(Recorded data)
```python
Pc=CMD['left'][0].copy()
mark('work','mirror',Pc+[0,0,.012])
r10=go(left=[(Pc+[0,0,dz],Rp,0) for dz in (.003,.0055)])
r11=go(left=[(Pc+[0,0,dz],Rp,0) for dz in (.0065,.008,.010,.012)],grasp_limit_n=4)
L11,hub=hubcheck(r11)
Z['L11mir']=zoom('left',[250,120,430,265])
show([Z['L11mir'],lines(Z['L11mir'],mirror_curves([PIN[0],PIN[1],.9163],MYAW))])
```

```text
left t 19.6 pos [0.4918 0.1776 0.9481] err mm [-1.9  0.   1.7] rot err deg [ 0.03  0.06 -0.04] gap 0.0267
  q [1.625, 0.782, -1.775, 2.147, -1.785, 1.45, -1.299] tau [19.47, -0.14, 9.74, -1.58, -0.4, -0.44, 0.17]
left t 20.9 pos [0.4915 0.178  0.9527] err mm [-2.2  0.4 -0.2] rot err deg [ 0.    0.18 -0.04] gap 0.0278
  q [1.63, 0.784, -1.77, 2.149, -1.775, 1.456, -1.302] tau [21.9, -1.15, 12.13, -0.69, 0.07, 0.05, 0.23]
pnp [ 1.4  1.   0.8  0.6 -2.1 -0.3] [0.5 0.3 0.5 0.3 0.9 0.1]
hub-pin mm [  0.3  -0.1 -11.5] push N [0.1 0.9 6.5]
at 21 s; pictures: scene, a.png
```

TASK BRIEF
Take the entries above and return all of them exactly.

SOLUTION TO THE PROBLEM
```python
Pc=CMD['left'][0].copy()
mark('work','mirror',Pc+[0,0,.012])
r10=go(left=[(Pc+[0,0,dz],Rp,0) for dz in (.003,.0055)])
r11=go(left=[(Pc+[0,0,dz],Rp,0) for dz in (.0065,.008,.010,.012)],grasp_limit_n=4)
L11,hub=hubcheck(r11)
Z['L11mir']=zoom('left',[250,120,430,265])
show([Z['L11mir'],lines(Z['L11mir'],mirror_curves([PIN[0],PIN[1],.9163],MYAW))])
```

```text
left t 19.6 pos [0.4918 0.1776 0.9481] err mm [-1.9  0.   1.7] rot err deg [ 0.03  0.06 -0.04] gap 0.0267
  q [1.625, 0.782, -1.775, 2.147, -1.785, 1.45, -1.299] tau [19.47, -0.14, 9.74, -1.58, -0.4, -0.44, 0.17]
left t 20.9 pos [0.4915 0.178  0.9527] err mm [-2.2  0.4 -0.2] rot err deg [ 0.    0.18 -0.04] gap 0.0278
  q [1.63, 0.784, -1.77, 2.149, -1.775, 1.456, -1.302] tau [21.9, -1.15, 12.13, -0.69, 0.07, 0.05, 0.23]
pnp [ 1.4  1.   0.8  0.6 -2.1 -0.3] [0.5 0.3 0.5 0.3 0.9 0.1]
hub-pin mm [  0.3  -0.1 -11.5] push N [0.1 0.9 6.5]
at 21 s; pictures: scene, a.png
```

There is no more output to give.